While it is true that osteoarthritis mainly affects advanced-age population, it is increasingly becoming more common in people of different sex and age with very different needs who find no response to their condition beyond the general approach.
If we elaborate the profile of the osteoarthritis patient in Spain, we can conclude that it is about 68 years old on average, two out of three are women and 75% suffer from obesity. Consequently, it has twice the risk of suffering from other pathologies such as cardiovascular diseases, cardiovascular hypertension, anxiety or depression.
Osteoarthritis is more prevalent in men below 45 years of age and in women from the age 55, the cause of this distribution being attributed to genetic and especially hormonal factors. In general, more severe forms of osteoarthritis such as the hands and knee are more frequent in females, while in men, osteoarthritis affects the hip joint more, especially before the age of 50.
However, as we have earlier mentioned, it also occurs in other risk groups.
The increase in life expectancy has led to the aging of the world population. By 2030, almost 25% of the citizens of the European Union are expected to be over 65, while in 2005 this figure was 17%.
Currently, according to a study of the Spanish Society of Family and Community Medicine (Sociedad Española de Medicina Familiar y Comunitaria), more than 70% of those over 50 have radiological signs of osteoarthritis in some location, and almost 100% as from 75 years on.
Age is a factor that influences significantly the onset of osteoarthritis. As such, it is essential for us to incorporate into our lifestyle measures that allow us to prevent the development of the disease in order to reach maturity with good joint health.
The female population – especially those over 45 or postmenopausal women – is another group at risk of osteoarthritis.
With regard to age and gender, there is a higher prevalence of osteoarthritis in women, especially in those over 50-55 years, thus it is observed among the non-modifiable factors that condition the development of the disease. Although the explanation for this difference is unknown, the relationship between gender and osteoarthritis is clear after the second half of adult life.
For example, until age 45, knee osteoarthritis is more common in men. In contrast, after the age of 55 the disease significantly affects women. Not only does it increase its incidence, but it also affects a greater number of joints and it becomes more severe.
On the other hand, 80% of the women with menopause suffer some form of articular pain. Out of this group, 50% of them admit it to be an intense or unbearable pain.

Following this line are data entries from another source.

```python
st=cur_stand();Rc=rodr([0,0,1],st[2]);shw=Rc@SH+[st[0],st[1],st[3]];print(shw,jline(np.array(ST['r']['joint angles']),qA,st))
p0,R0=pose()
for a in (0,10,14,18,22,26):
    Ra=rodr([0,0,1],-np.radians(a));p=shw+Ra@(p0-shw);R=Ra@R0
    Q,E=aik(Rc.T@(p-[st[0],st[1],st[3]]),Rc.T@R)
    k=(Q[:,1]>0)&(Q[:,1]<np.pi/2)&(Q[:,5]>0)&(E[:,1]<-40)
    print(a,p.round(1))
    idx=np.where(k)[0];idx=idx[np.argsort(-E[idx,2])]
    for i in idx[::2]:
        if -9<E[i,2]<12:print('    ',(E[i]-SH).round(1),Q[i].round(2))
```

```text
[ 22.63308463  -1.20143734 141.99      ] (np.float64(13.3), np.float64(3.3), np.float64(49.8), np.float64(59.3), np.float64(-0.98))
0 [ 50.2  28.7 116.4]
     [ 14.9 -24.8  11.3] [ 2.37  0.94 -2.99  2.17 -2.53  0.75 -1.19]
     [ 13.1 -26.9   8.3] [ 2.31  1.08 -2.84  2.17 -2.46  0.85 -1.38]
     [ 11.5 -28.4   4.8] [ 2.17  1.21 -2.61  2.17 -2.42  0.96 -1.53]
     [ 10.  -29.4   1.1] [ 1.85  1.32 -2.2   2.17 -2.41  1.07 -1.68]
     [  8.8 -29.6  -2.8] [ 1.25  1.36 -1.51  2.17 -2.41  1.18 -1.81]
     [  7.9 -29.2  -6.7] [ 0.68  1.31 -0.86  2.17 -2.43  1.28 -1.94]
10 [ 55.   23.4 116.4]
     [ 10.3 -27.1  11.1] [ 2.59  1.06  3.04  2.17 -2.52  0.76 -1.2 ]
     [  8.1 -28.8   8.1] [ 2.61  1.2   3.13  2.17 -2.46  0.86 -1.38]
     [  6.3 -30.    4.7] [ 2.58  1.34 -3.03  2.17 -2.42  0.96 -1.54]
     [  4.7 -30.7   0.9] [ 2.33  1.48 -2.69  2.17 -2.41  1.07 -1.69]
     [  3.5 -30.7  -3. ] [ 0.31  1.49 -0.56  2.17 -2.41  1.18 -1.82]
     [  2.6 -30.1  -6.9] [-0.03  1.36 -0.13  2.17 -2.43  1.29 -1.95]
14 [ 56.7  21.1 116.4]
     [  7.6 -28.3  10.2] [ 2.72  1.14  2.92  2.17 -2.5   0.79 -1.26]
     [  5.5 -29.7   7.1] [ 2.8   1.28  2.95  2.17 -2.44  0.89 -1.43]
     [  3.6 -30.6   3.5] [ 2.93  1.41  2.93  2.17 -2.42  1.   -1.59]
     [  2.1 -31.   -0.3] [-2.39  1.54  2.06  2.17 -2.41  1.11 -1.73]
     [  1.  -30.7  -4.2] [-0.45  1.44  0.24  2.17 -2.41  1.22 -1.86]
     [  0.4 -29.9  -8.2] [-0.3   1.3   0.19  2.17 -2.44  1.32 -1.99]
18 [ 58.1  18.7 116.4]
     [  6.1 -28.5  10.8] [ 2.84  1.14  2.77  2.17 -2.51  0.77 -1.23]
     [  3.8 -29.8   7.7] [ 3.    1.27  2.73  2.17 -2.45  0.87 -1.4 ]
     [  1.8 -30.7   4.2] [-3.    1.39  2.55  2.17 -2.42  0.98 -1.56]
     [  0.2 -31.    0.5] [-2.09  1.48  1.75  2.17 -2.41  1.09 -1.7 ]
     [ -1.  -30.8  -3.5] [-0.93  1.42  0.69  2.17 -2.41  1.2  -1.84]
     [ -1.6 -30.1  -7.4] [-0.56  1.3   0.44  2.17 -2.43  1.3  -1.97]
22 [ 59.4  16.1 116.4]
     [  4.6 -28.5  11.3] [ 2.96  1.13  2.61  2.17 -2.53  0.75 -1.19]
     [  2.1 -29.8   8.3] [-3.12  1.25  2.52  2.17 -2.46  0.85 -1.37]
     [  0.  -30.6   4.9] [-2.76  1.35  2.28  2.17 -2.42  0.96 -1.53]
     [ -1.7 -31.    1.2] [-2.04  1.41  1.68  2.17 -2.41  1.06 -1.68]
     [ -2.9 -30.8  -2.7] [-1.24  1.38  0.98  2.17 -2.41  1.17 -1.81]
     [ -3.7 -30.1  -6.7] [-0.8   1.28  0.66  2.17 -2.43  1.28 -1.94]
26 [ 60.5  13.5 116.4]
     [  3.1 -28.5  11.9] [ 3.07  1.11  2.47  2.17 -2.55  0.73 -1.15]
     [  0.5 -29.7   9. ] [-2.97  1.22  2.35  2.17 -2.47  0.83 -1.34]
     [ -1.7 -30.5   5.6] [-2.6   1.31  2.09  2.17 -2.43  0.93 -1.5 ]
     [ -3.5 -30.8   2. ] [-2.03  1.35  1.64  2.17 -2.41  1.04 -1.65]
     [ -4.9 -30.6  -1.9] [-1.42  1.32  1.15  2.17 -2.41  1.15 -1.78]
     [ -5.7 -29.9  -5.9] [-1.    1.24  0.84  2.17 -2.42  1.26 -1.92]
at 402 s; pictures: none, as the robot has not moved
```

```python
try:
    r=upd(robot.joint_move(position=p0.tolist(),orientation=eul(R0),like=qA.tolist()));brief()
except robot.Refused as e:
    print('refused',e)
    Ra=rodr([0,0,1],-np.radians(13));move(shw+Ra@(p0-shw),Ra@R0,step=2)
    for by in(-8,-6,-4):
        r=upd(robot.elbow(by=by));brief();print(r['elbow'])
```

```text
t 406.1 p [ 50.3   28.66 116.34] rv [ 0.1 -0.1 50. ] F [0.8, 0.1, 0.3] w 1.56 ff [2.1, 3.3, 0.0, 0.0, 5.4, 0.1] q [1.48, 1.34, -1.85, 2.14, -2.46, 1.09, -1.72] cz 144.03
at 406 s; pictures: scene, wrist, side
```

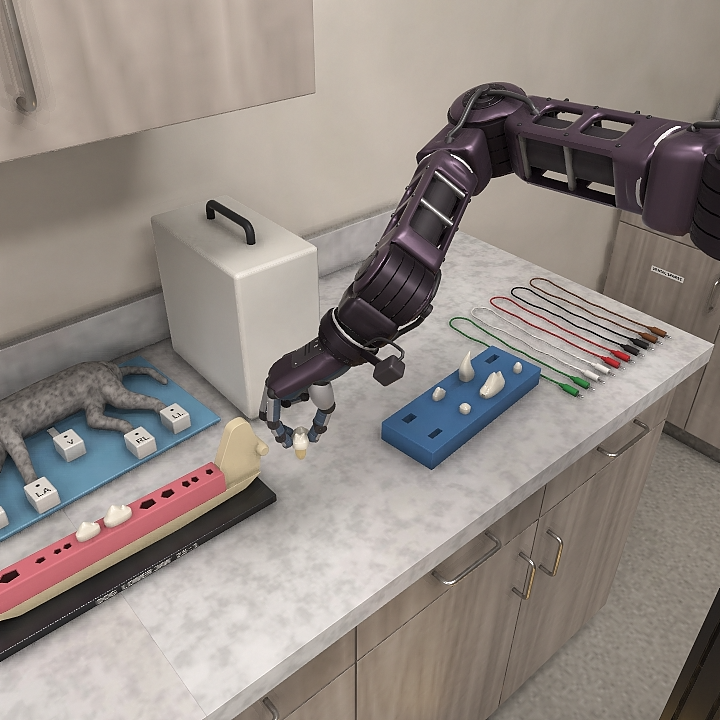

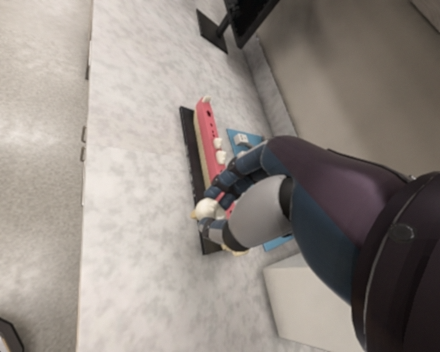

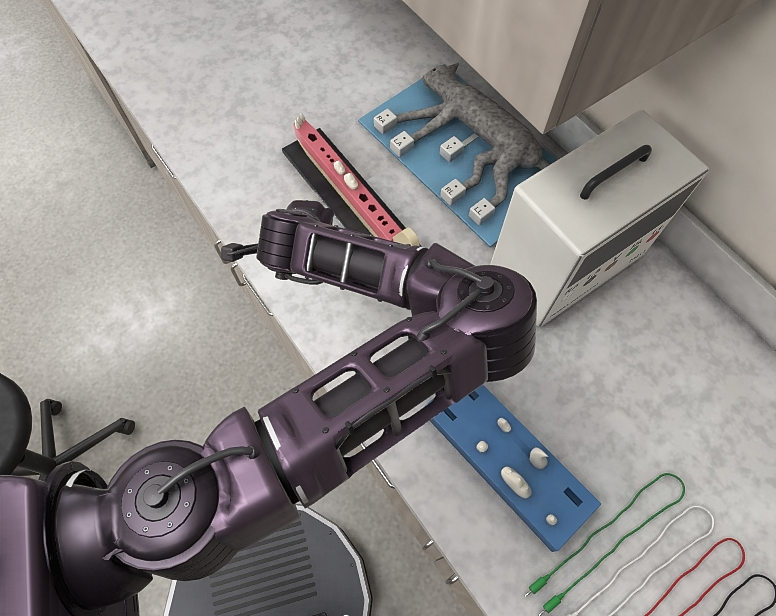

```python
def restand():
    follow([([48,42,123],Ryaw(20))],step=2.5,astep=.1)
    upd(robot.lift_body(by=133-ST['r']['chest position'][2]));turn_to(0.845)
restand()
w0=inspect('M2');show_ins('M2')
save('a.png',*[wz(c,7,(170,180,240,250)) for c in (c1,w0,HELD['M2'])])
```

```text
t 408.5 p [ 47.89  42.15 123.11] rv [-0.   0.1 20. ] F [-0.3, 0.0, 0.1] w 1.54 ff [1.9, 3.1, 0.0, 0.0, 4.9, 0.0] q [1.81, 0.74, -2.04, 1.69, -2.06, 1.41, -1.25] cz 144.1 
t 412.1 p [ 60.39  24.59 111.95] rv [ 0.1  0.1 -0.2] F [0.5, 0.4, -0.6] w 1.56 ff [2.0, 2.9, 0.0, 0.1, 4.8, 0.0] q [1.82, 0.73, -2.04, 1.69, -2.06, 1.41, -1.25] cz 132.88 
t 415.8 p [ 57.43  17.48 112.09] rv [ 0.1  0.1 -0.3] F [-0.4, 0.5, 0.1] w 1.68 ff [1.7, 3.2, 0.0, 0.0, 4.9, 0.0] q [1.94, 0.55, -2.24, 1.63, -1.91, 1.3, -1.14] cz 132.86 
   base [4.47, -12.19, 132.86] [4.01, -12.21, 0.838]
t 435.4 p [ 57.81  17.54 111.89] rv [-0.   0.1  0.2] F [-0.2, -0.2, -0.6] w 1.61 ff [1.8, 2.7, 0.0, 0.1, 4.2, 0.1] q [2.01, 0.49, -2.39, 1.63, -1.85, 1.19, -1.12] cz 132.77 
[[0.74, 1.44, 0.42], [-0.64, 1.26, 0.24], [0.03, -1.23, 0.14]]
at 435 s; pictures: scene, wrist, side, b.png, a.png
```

This is reflected in a study conducted by the Spanish Association for the Study of Menopause (Asociación Española para el Estudio de la Menopausia, AEEM), based on a sample of 1,600 women from all over Spain. This is due to the decrease in estrogen that occurs after menopause, being one of the causes of the high prevalence of the disease.
The most affected locations are the hands, knees, hips and spine, although the decrease in estrogen mainly affects the knee. In this regard, the Collegiate Medical Organization concludes in a report that different studies have shown that prolonged estrogen administration acts as a protective factor in the incidence and progression of knee osteoarthritis in postmenopausal women.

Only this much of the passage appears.